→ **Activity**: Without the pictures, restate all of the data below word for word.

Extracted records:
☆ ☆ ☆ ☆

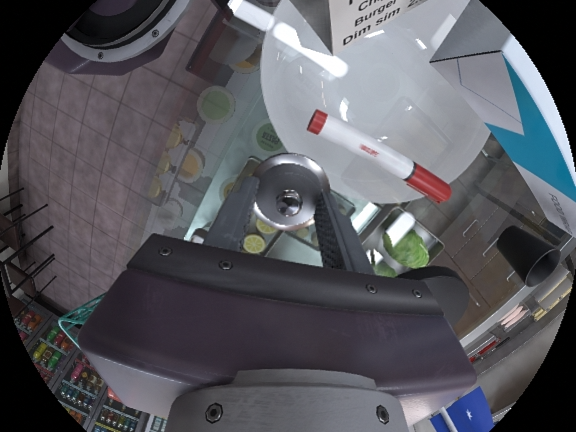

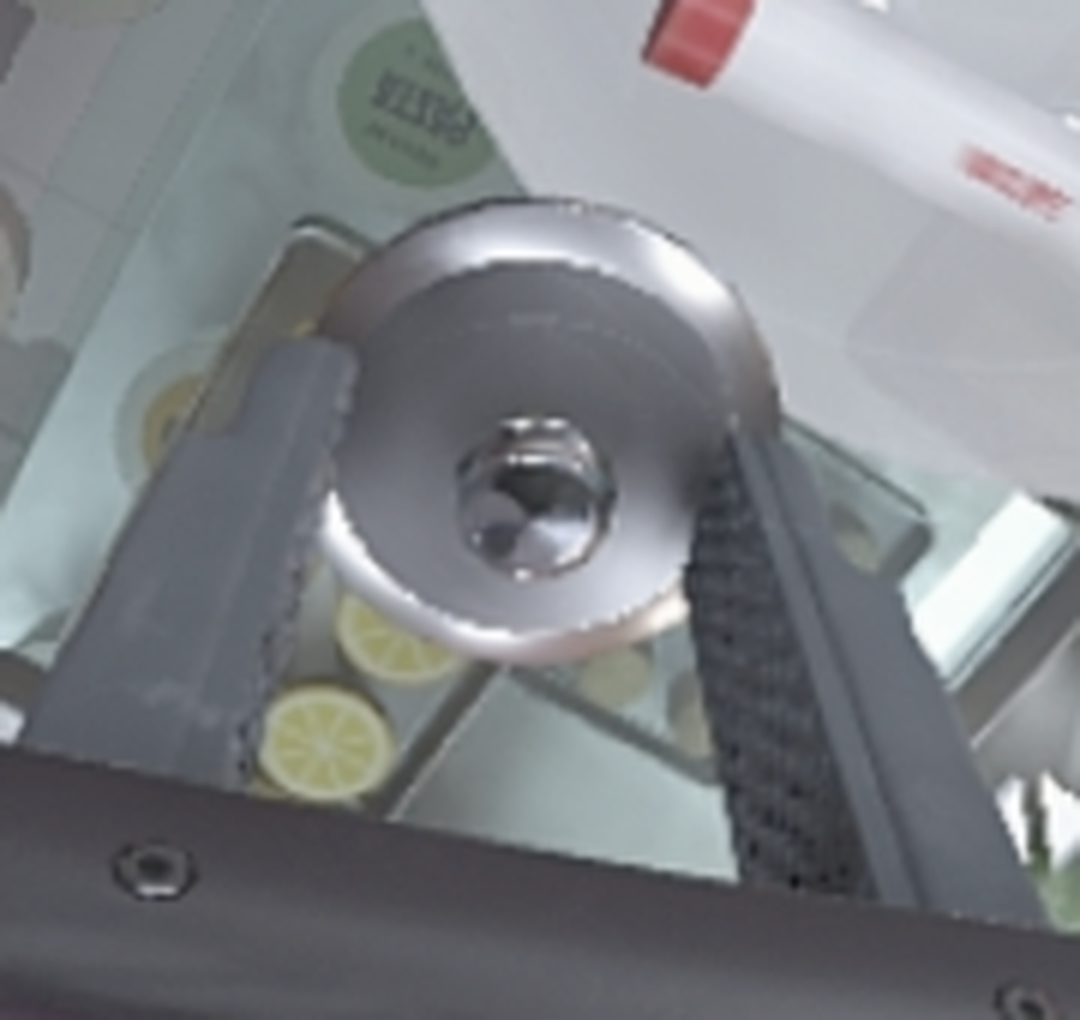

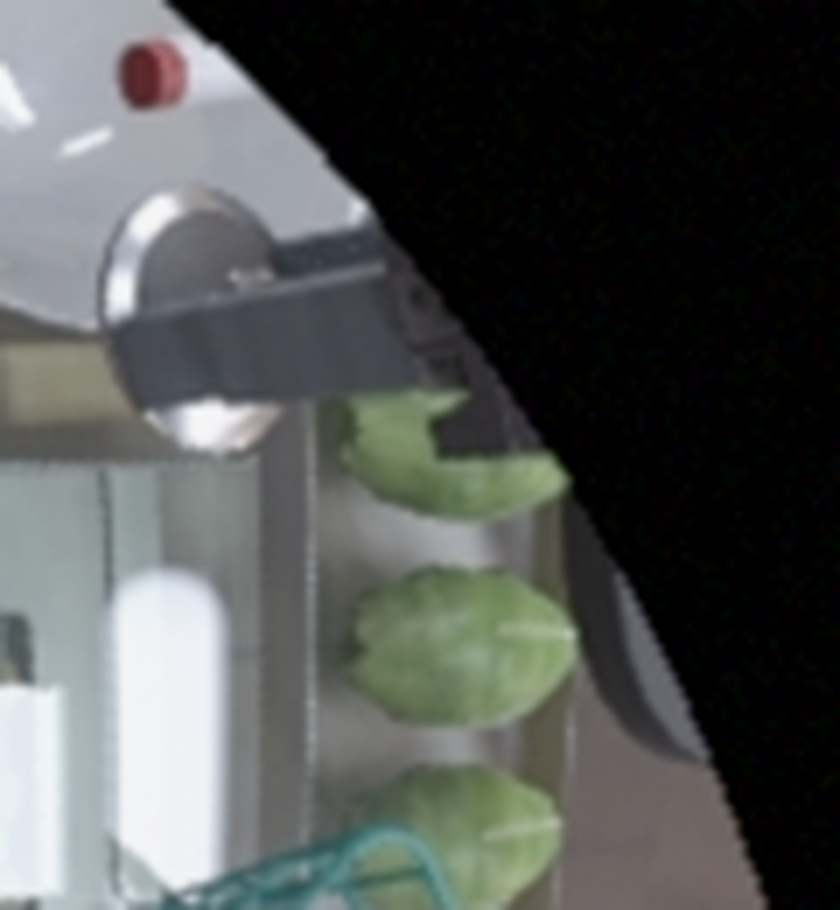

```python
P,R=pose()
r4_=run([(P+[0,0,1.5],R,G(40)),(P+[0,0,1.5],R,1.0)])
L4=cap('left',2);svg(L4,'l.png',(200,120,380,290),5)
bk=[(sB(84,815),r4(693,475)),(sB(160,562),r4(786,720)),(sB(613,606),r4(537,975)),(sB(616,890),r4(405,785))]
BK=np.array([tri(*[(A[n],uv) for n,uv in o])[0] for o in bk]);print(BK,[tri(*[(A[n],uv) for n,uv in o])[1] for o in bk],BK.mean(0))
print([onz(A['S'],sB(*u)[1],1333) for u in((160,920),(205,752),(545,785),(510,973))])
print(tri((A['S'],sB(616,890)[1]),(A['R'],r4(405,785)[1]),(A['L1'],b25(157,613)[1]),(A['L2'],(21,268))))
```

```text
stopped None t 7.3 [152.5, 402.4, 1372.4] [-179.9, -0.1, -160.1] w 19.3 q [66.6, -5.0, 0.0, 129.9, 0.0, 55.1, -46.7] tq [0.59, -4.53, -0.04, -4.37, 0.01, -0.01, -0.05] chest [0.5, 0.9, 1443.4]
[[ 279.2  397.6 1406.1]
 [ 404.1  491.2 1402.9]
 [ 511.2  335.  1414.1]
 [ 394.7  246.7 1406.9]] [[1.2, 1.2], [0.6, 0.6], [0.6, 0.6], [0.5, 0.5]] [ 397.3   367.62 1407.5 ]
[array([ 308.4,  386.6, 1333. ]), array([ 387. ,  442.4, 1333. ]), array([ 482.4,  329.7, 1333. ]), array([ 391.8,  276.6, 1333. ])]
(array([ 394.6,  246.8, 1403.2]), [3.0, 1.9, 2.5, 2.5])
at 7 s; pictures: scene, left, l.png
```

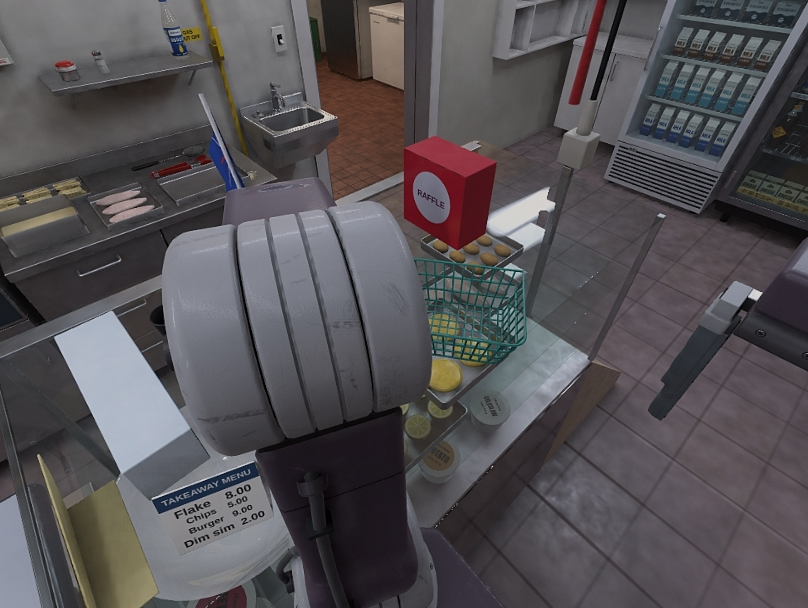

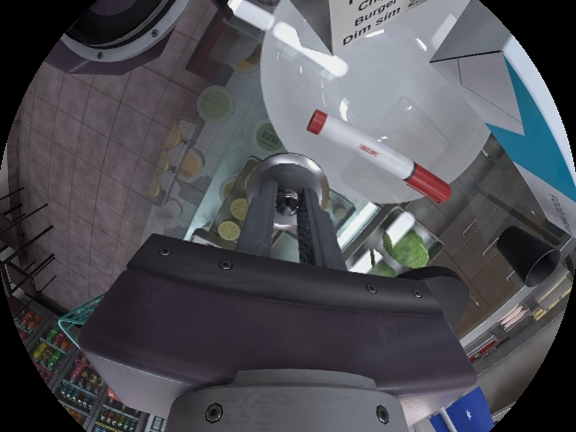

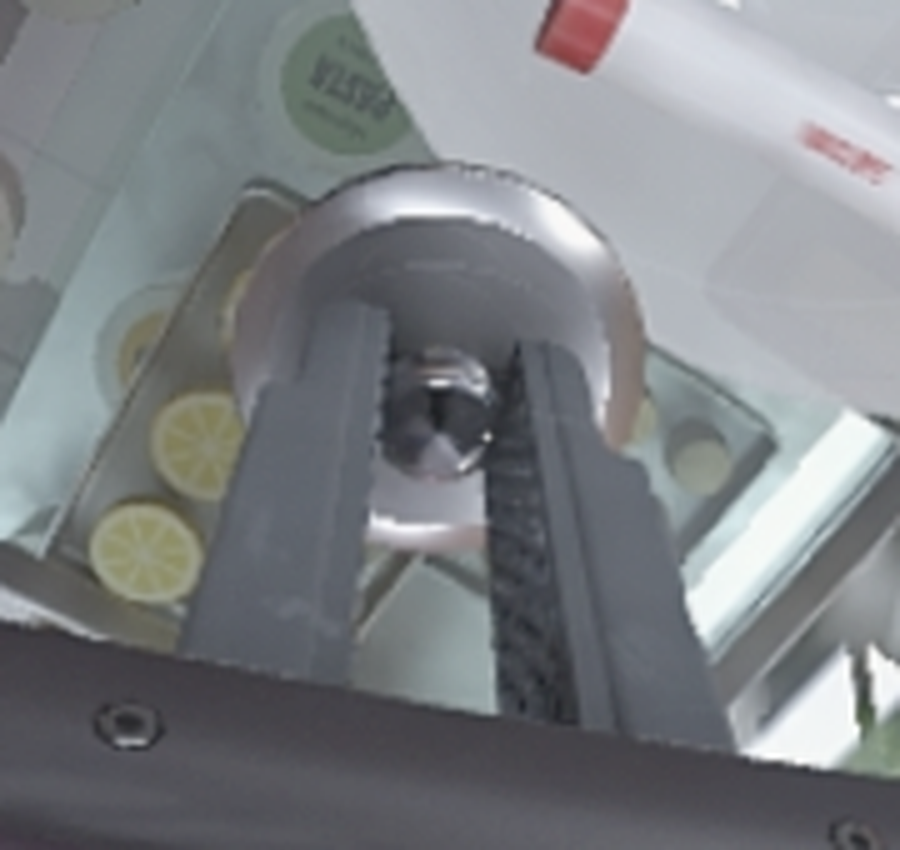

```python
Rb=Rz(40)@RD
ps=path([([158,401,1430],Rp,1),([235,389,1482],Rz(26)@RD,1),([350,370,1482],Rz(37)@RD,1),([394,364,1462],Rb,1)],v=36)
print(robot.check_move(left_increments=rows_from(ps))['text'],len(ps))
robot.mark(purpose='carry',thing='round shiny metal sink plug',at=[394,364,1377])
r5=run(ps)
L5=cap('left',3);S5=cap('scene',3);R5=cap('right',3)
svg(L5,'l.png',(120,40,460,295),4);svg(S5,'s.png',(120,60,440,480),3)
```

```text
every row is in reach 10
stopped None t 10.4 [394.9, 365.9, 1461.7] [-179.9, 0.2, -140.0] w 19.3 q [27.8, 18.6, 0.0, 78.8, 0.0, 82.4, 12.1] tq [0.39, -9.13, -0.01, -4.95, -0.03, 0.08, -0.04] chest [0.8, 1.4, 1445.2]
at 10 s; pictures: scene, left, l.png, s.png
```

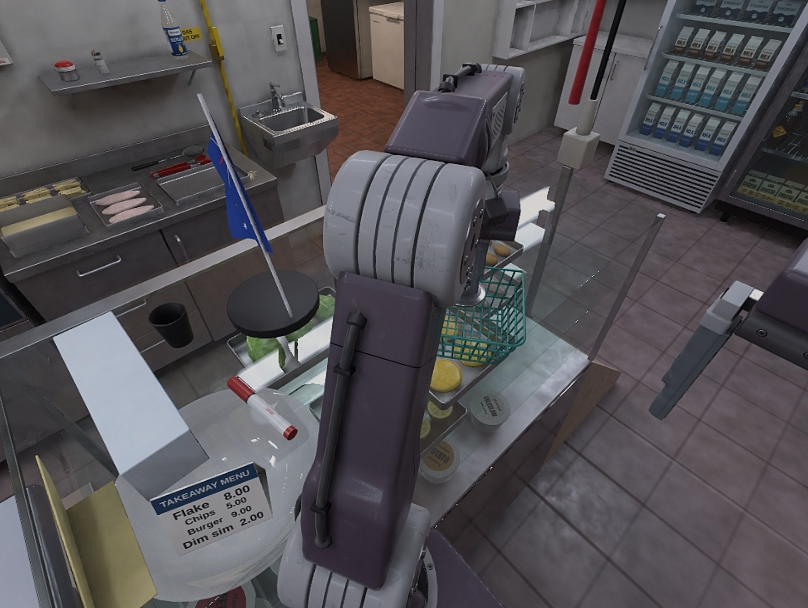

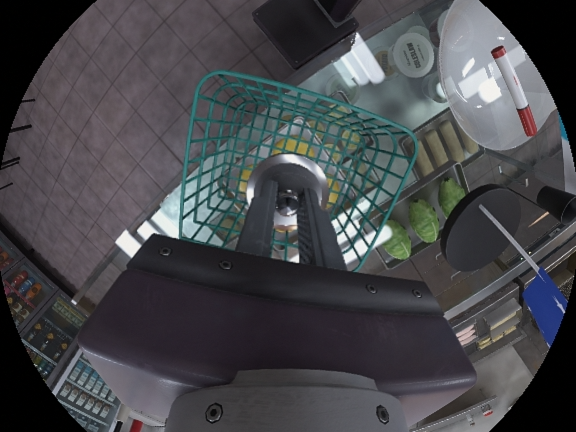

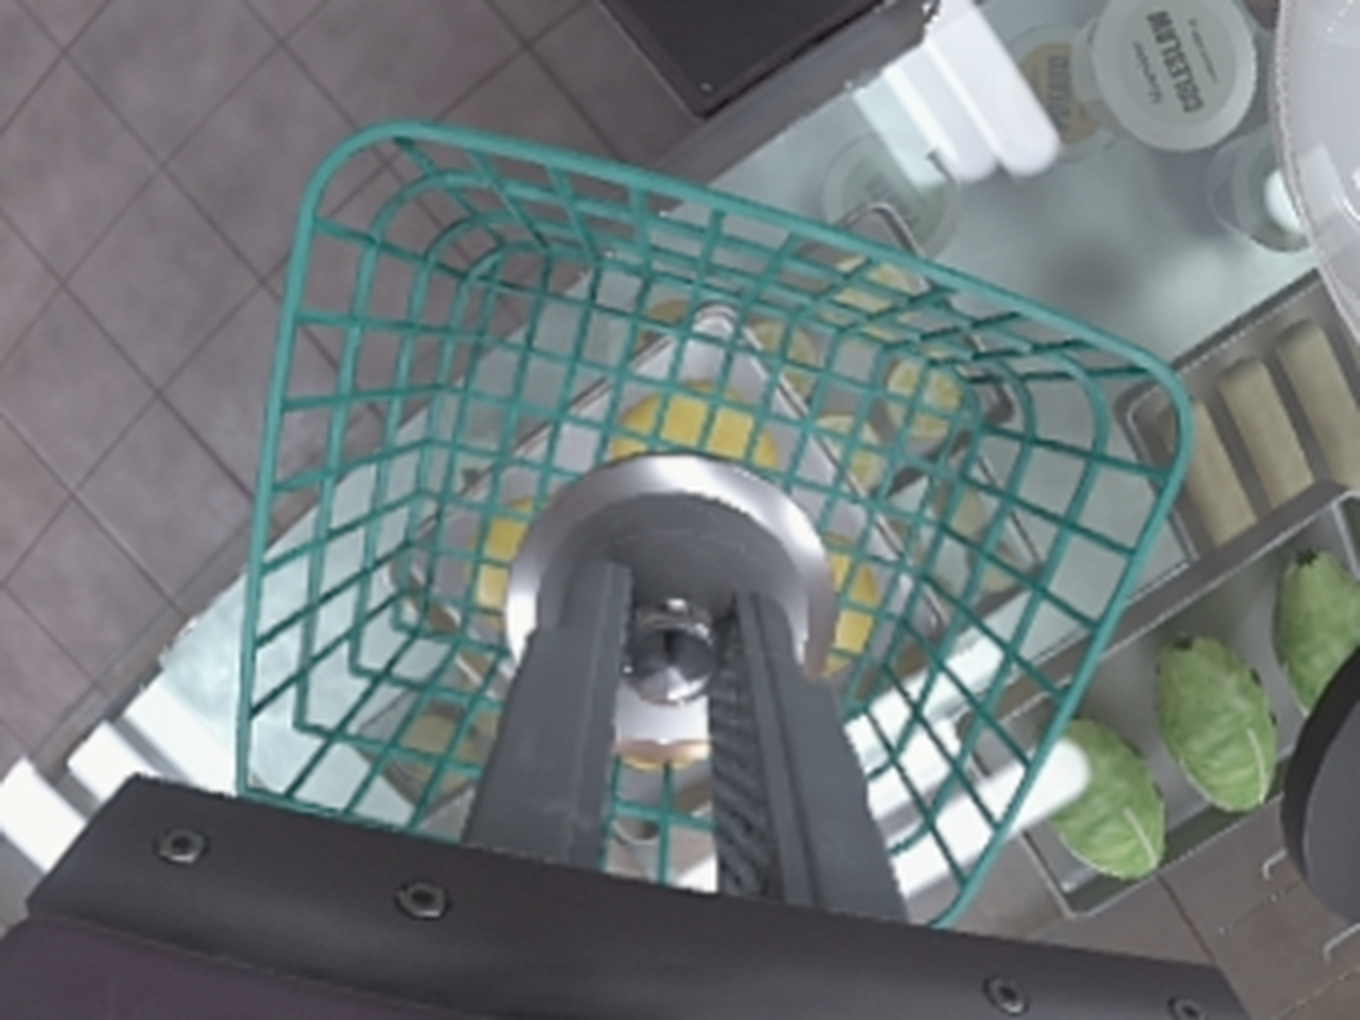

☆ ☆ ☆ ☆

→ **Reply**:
```python
P,R=pose()
r4_=run([(P+[0,0,1.5],R,G(40)),(P+[0,0,1.5],R,1.0)])
L4=cap('left',2);svg(L4,'l.png',(200,120,380,290),5)
bk=[(sB(84,815),r4(693,475)),(sB(160,562),r4(786,720)),(sB(613,606),r4(537,975)),(sB(616,890),r4(405,785))]
BK=np.array([tri(*[(A[n],uv) for n,uv in o])[0] for o in bk]);print(BK,[tri(*[(A[n],uv) for n,uv in o])[1] for o in bk],BK.mean(0))
print([onz(A['S'],sB(*u)[1],1333) for u in((160,920),(205,752),(545,785),(510,973))])
print(tri((A['S'],sB(616,890)[1]),(A['R'],r4(405,785)[1]),(A['L1'],b25(157,613)[1]),(A['L2'],(21,268))))
```

```text
stopped None t 7.3 [152.5, 402.4, 1372.4] [-179.9, -0.1, -160.1] w 19.3 q [66.6, -5.0, 0.0, 129.9, 0.0, 55.1, -46.7] tq [0.59, -4.53, -0.04, -4.37, 0.01, -0.01, -0.05] chest [0.5, 0.9, 1443.4]
[[ 279.2  397.6 1406.1]
 [ 404.1  491.2 1402.9]
 [ 511.2  335.  1414.1]
 [ 394.7  246.7 1406.9]] [[1.2, 1.2], [0.6, 0.6], [0.6, 0.6], [0.5, 0.5]] [ 397.3   367.62 1407.5 ]
[array([ 308.4,  386.6, 1333. ]), array([ 387. ,  442.4, 1333. ]), array([ 482.4,  329.7, 1333. ]), array([ 391.8,  276.6, 1333. ])]
(array([ 394.6,  246.8, 1403.2]), [3.0, 1.9, 2.5, 2.5])
at 7 s; pictures: scene, left, l.png
```




```python
Rb=Rz(40)@RD
ps=path([([158,401,1430],Rp,1),([235,389,1482],Rz(26)@RD,1),([350,370,1482],Rz(37)@RD,1),([394,364,1462],Rb,1)],v=36)
print(robot.check_move(left_increments=rows_from(ps))['text'],len(ps))
robot.mark(purpose='carry',thing='round shiny metal sink plug',at=[394,364,1377])
r5=run(ps)
L5=cap('left',3);S5=cap('scene',3);R5=cap('right',3)
svg(L5,'l.png',(120,40,460,295),4);svg(S5,'s.png',(120,60,440,480),3)
```

```text
every row is in reach 10
stopped None t 10.4 [394.9, 365.9, 1461.7] [-179.9, 0.2, -140.0] w 19.3 q [27.8, 18.6, 0.0, 78.8, 0.0, 82.4, 12.1] tq [0.39, -9.13, -0.01, -4.95, -0.03, 0.08, -0.04] chest [0.8, 1.4, 1445.2]
at 10 s; pictures: scene, left, l.png, s.png
```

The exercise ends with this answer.